RRI.CO.ID, Bogor - PT Solusi Bangun Indonesia Tbk melaporkan kinerja keuangan di tengah perlambatan pasar semen nasional. Berdasarkan data Asosiasi Perusahaan Semen Seluruh Indonesia (ASPERSSI), sepanjang tahun 2025, volume produksi semen nasional tercatat turun sekitar 4,5% dari 67,8 juta ton menjadi 64,7 juta ton.

Sejalan dengan itu, penjualan semen domestik juga menurun sekitar 1,5%. Perlambatan tersebut dipengaruhi oleh melemahnya daya beli masyarakat, curah hujan tinggi yang menunda aktivitas konstruksi, serta perlambatan sejumlah proyek infrastruktur.

Sementara itu, industri semen nasional juga masih menghadapi tantangan kelebihan kapasitas produksi, sehingga memperketat persaingan di pasar domestik. Industri juga terus melakukan efisiensi produksi dan memaksimalkan energi dengan bahan bakar alternatif sesuai dengan program pemerintah.

“Pada aspek operational excellence, kami meningkatkan efisiensi produksi, optimalisasi energi dan bahan bakar alternatif. Sedangkan pengelolaan pemasaran dan penjualan difokuskan pada penguatan merek dan saluran distribusi terutama di area-area dengan marjin tinggi. Strategi tersebut diperkuat dengan program efisiensi biaya untuk pengendalian biaya yang terukur dan penurunan beban keuangan,” ungkap Direktur Utama PT Solusi Bangun Indonesia Tbk., Rizki Kresno, Selasa 31 Maret 2026.

Pada tahun 2025 lalu momentum transformasi dalam sinergi bersama SIG selaku induk usaha untuk memperkuat resilensi di tengah tekanan industri.

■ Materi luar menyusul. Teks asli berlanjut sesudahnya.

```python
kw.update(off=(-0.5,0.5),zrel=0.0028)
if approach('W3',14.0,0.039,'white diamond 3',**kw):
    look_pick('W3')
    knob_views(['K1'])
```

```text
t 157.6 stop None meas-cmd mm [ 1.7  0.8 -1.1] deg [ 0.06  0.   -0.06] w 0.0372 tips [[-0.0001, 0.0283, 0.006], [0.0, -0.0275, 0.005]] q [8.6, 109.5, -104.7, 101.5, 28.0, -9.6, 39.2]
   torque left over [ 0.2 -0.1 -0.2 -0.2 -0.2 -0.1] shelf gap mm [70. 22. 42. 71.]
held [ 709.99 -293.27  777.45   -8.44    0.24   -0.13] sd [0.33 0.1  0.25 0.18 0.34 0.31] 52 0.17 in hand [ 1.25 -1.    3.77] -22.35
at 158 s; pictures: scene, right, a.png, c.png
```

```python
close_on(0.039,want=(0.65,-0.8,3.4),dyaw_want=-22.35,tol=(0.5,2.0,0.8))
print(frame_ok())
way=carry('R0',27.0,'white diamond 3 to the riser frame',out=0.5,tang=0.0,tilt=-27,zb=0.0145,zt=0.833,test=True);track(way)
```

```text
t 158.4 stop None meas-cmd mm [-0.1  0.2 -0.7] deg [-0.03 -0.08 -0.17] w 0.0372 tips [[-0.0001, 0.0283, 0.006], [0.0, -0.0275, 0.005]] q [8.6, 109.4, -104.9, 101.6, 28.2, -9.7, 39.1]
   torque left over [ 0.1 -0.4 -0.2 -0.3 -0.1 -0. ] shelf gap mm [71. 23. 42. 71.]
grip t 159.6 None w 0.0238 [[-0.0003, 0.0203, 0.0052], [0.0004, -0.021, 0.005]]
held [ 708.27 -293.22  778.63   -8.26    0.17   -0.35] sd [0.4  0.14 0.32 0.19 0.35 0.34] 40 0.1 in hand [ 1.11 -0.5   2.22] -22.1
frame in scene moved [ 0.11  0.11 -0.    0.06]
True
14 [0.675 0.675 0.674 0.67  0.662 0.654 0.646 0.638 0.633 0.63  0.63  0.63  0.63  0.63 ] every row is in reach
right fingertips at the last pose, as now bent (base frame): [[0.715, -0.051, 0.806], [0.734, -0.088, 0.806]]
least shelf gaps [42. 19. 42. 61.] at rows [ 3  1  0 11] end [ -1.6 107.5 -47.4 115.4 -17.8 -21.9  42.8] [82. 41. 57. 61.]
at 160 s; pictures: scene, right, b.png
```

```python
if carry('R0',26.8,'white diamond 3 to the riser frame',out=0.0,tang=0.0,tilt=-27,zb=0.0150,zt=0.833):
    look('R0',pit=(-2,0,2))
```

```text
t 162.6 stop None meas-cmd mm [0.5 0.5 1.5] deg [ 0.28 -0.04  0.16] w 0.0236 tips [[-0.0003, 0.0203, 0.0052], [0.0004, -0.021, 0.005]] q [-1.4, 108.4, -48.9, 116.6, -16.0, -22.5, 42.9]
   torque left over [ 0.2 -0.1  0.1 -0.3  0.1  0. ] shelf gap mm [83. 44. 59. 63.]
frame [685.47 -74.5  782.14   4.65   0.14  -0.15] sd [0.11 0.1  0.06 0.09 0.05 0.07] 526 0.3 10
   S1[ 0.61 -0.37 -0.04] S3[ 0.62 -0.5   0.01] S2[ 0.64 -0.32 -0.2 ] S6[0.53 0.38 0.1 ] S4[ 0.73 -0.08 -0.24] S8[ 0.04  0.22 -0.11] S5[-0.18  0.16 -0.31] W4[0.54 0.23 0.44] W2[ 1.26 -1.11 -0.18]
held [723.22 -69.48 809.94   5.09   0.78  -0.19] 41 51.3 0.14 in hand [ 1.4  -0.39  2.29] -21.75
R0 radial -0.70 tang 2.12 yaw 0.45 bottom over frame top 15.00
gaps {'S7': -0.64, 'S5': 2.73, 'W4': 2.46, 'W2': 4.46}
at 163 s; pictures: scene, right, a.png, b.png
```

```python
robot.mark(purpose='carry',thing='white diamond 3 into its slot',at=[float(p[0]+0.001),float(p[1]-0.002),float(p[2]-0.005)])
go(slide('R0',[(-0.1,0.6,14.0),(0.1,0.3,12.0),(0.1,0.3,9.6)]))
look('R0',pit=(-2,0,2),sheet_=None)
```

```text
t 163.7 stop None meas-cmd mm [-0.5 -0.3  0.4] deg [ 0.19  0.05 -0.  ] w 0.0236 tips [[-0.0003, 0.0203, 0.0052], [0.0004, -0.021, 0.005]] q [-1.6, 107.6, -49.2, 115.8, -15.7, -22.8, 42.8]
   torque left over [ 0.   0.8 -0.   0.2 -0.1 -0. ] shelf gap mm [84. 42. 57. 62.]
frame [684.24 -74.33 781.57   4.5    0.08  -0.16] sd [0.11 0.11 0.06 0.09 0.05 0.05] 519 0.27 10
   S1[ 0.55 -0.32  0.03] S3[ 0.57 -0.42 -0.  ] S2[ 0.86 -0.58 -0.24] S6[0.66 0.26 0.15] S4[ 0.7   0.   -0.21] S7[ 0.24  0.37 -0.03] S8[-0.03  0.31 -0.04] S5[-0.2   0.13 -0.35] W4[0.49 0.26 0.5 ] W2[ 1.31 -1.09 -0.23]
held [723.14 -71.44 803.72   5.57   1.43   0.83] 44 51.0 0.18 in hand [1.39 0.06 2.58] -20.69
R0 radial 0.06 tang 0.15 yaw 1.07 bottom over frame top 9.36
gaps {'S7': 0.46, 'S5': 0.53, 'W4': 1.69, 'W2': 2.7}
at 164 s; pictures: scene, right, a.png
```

Sebagai bagian dari PT Semen Indonesia (Persero) Tbk (SIG), Solusi Bangun Indonesia melaksanakan strategi transformasi yang berfokus pada optimalisasi operational excellence.

Selain itu dilakukan juga peningkatan pengelolaan pemasaran dan penjualan, serta program efisiensi biaya di berbagai lini untuk menjaga fundamental dan profitabilitas di tengah tekanan industri.

Strategi transformasi yang dijalankan secara konsisten sejak semester kedua tahun 2025 tersebut, membantu Solusi Bangun Indonesia membukukan volume penjualan semen dan terak sebesar 12,1 juta ton dan pendapatan tercatat Rp10,7 triliun. Beban pokok pendapatan tercatat Rp8,32 triliun, EBITDA mencapai Rp1,87 triliun, laba periode berjalan mencapai Rp659 miliar.

Rekomendasi Berita

Berita Terbaru

Memuat berita terbaru.....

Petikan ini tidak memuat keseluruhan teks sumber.